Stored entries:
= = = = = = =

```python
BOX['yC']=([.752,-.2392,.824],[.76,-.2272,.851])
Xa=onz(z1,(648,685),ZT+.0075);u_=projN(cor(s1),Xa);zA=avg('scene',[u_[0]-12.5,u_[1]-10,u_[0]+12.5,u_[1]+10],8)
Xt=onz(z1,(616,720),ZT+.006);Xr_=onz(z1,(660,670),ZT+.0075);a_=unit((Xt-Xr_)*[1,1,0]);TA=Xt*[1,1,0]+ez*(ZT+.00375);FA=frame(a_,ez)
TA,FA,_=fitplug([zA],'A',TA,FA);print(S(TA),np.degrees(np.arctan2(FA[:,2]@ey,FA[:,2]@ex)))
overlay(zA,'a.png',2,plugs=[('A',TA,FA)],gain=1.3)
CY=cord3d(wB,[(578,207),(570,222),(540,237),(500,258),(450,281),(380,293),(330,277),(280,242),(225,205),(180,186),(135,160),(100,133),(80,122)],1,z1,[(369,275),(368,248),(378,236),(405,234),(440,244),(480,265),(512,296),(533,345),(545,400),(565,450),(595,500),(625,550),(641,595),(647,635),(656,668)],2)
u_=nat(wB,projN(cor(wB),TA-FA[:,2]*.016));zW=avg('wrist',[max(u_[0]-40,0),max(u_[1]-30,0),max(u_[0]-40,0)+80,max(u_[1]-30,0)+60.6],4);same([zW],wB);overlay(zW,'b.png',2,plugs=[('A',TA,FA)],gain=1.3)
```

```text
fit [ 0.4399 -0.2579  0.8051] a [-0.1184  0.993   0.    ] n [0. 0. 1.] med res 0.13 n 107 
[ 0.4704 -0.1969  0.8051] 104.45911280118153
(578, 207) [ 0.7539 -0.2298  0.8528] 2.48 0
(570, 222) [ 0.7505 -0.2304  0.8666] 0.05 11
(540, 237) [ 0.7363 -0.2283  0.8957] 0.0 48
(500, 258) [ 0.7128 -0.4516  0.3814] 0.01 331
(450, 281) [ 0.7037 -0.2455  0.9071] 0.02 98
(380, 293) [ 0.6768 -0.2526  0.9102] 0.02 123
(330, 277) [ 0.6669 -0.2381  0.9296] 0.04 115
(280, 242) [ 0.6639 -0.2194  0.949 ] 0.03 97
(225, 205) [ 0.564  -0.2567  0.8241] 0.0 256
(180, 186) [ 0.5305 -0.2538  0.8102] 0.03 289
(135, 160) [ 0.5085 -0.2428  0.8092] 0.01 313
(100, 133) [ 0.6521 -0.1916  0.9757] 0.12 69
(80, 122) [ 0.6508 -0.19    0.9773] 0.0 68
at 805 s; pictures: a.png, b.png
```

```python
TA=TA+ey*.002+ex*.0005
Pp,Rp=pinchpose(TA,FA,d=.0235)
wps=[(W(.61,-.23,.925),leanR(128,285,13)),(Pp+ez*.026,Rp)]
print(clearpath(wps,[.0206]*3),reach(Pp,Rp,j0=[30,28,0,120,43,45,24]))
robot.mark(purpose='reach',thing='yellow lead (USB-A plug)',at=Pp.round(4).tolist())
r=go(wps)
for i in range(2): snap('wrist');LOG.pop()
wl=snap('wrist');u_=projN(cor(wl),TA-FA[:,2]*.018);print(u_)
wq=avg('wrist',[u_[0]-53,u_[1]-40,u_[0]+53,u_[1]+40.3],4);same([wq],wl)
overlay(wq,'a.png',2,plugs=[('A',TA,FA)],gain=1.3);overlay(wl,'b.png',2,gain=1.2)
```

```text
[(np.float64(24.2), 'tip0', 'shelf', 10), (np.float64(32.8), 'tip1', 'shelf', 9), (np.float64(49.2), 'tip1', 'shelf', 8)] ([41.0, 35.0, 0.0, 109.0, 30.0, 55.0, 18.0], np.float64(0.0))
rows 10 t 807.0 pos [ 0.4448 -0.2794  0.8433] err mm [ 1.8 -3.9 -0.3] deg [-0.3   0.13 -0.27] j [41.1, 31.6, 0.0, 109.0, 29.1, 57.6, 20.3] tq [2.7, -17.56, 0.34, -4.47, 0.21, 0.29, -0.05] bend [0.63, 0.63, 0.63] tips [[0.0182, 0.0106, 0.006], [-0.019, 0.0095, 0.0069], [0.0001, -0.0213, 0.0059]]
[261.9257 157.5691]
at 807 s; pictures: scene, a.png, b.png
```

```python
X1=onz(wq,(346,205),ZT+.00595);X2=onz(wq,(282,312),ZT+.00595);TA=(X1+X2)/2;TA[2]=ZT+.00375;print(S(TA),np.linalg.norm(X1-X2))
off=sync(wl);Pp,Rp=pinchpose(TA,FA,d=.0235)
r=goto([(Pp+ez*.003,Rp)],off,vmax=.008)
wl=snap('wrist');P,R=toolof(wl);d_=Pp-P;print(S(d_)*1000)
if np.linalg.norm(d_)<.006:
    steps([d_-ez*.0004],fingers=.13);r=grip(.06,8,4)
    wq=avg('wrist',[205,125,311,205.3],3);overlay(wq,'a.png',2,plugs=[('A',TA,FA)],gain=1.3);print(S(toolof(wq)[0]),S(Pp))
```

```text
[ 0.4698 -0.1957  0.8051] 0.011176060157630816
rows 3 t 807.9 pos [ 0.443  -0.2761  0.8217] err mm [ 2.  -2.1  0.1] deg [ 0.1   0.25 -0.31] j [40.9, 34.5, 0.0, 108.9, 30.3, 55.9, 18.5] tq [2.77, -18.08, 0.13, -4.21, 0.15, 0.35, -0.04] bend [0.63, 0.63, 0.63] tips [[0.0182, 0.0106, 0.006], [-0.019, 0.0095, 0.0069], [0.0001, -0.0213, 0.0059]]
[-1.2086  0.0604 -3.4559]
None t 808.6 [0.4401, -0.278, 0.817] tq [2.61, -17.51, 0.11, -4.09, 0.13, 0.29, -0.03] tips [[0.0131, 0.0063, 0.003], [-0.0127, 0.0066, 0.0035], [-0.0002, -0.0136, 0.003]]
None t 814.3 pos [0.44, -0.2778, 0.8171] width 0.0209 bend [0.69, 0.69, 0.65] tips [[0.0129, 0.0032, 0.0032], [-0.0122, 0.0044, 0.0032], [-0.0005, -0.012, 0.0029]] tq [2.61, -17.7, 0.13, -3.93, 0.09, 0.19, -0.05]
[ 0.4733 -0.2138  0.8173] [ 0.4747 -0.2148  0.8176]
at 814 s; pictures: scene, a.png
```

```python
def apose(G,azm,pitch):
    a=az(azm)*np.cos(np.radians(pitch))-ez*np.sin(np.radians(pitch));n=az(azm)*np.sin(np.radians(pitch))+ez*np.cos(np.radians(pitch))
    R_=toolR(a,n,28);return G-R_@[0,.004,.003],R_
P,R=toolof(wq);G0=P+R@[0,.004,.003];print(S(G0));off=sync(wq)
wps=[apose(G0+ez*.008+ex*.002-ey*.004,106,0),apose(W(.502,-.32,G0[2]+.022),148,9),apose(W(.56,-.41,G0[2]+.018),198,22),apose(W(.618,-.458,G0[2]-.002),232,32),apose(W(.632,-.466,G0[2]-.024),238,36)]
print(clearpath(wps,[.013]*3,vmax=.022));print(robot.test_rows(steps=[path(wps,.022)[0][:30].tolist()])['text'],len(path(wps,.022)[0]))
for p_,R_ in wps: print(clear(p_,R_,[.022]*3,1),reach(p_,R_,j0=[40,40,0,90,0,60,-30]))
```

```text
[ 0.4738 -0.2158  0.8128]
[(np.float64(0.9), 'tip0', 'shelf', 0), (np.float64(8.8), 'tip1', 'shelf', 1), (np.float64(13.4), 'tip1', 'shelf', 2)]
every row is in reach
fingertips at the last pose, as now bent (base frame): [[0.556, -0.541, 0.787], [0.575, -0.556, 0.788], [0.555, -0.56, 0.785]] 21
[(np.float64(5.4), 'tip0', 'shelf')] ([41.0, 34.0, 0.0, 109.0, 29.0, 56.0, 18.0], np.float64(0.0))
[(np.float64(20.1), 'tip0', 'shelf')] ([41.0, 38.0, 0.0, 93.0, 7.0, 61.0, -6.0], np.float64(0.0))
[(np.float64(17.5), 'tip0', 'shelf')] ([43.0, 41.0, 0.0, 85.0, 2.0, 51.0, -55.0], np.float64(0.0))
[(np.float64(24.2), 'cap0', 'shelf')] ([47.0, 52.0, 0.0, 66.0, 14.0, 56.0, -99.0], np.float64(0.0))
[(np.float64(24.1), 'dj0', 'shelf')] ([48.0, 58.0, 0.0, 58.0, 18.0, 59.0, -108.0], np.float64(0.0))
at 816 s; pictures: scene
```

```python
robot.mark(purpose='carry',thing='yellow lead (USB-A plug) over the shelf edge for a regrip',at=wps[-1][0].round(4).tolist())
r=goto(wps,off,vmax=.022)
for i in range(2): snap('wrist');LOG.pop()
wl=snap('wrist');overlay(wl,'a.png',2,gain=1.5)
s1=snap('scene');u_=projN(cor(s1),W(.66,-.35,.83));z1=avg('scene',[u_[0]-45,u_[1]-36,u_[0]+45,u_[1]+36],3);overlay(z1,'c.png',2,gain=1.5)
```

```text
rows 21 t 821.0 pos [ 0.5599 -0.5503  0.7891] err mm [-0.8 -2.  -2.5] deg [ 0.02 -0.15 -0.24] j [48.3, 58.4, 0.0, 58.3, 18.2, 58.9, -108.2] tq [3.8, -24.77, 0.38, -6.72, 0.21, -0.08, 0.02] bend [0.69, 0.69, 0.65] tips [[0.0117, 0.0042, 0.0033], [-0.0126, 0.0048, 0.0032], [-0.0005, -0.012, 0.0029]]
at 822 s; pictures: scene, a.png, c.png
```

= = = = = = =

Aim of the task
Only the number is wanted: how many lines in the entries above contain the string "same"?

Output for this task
2